Camellia lucii

Scientific classification
- Kingdom: Plantae
- Clade: Tracheophytes
- Clade: Angiosperms
- Clade: Eudicots
- Clade: Asterids
- Order: Ericales
- Family: Theaceae
- Genus: Camellia
- Species: C. lucii
- Binomial name: Camellia lucii Orel & Curry

= Camellia lucii =

- Genus: Camellia
- Species: lucii
- Authority: Orel & Curry

Species of tree

Camellia lucii is a species of flowering tree in the tea family.
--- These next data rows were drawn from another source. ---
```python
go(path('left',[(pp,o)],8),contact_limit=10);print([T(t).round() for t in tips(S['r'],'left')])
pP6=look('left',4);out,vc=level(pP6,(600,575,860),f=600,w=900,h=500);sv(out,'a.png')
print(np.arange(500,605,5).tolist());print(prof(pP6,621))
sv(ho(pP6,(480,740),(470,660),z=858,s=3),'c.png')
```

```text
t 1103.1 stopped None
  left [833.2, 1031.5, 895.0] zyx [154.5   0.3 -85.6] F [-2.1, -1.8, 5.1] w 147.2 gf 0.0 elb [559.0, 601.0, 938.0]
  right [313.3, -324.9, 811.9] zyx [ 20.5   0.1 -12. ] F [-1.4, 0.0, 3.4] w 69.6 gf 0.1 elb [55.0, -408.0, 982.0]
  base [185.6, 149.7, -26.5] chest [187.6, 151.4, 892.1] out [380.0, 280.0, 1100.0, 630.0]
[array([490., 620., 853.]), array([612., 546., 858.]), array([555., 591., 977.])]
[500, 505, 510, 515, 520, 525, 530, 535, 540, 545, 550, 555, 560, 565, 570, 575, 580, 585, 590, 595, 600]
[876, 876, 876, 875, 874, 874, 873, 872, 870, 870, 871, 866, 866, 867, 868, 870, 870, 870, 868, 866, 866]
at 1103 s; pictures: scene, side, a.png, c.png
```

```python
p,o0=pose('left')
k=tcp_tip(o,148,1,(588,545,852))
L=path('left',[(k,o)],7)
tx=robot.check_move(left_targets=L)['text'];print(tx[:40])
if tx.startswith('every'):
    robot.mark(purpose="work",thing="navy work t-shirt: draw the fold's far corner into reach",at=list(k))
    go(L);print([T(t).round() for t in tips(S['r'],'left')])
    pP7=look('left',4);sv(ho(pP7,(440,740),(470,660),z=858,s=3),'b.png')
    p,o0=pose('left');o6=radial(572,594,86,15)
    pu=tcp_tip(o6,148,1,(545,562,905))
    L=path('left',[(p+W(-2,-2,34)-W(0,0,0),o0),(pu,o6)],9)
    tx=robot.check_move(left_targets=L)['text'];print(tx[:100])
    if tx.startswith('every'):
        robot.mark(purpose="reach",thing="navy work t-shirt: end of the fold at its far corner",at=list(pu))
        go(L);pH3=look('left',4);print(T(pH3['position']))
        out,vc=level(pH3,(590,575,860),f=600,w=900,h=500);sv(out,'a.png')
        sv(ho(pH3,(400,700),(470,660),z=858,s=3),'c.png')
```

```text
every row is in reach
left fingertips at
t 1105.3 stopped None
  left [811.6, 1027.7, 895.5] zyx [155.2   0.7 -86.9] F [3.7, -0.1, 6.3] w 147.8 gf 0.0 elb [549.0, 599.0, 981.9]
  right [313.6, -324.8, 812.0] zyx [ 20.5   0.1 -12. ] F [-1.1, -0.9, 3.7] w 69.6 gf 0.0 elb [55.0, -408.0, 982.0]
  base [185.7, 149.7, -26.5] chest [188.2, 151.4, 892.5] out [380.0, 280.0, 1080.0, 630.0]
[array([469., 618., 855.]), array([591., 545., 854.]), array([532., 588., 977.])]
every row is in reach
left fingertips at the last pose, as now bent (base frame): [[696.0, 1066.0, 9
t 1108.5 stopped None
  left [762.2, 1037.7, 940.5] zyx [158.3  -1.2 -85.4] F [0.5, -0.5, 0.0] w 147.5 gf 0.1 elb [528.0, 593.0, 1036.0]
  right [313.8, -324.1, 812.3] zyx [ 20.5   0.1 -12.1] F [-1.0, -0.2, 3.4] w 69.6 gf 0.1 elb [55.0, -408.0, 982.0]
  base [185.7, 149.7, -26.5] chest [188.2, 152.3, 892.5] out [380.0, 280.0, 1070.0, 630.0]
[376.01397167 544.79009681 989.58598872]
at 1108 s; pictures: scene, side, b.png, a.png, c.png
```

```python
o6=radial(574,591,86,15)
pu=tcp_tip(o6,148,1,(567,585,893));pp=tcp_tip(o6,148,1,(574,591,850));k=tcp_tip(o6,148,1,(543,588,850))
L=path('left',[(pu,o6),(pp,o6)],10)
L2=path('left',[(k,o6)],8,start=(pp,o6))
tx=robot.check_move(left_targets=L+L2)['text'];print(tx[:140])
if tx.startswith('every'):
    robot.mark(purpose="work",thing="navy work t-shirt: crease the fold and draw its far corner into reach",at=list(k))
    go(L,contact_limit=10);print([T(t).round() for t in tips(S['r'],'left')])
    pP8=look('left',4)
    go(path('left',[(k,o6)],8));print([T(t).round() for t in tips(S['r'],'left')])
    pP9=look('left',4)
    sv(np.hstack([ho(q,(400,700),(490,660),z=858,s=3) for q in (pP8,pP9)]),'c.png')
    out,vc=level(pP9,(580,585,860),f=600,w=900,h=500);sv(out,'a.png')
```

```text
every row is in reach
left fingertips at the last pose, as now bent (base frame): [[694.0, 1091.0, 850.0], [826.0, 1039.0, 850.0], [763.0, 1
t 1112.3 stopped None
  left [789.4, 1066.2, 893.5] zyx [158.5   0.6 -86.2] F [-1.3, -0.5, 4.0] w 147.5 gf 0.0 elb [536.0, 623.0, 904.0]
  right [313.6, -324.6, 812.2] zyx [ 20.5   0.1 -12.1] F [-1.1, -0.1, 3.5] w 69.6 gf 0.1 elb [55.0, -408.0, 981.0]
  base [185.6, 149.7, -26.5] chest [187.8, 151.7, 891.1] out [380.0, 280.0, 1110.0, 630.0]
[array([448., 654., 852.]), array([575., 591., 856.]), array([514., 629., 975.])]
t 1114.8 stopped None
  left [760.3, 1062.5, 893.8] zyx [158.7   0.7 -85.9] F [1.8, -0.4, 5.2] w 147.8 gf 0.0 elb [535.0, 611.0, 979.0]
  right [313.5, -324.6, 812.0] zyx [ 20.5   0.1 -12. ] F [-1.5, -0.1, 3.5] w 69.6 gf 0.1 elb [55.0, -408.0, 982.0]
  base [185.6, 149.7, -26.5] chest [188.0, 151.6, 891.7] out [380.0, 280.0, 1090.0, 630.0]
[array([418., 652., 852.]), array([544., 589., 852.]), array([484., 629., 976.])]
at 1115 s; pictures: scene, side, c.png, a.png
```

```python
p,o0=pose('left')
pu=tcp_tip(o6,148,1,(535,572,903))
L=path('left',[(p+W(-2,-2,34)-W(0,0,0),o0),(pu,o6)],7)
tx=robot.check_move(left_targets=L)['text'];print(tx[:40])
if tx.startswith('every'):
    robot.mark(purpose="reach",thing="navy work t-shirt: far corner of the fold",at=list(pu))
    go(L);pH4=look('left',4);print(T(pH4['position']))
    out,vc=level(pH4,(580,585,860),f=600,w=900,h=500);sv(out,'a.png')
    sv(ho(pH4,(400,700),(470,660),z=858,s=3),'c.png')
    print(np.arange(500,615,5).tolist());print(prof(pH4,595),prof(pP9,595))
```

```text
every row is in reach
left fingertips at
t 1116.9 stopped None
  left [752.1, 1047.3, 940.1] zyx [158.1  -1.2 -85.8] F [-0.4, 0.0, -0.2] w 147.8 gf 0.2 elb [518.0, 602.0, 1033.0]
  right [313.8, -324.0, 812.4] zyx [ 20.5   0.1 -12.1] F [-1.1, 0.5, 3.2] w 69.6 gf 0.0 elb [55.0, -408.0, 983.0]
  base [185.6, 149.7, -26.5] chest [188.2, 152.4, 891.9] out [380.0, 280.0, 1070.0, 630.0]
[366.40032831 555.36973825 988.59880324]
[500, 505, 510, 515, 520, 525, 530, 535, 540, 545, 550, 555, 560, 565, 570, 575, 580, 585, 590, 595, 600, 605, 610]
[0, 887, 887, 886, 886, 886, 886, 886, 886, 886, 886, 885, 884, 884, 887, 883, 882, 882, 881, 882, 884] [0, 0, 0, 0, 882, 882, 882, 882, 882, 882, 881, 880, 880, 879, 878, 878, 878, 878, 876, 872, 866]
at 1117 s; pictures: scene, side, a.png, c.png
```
Originally native to Vietnam, the species is not known to exist in the wild.

==Discovery==
Camellia lucii was first noticed by scientists in 1999 at a commercial nursery in Hanoi. It was stated that the specimen was collected in the mountains near the city. In 2001, cuttings were taken from the specimen and grafted onto Camellia amplexicaulis rootstocks in Kulnura, Australia. Additional plants were propagated, and in 2015 the species was formally described. The species epithet is named for André Luc, an expert in Camellia.

==Description==
C. lucii is a small, flowering tree that strongly resembles C. amplexicaulis, but has white flowers. It can also be distinguished from C. amplexicaulis by the shape of the flowers, styles, and fruit, as well as by the surface of mature leaves.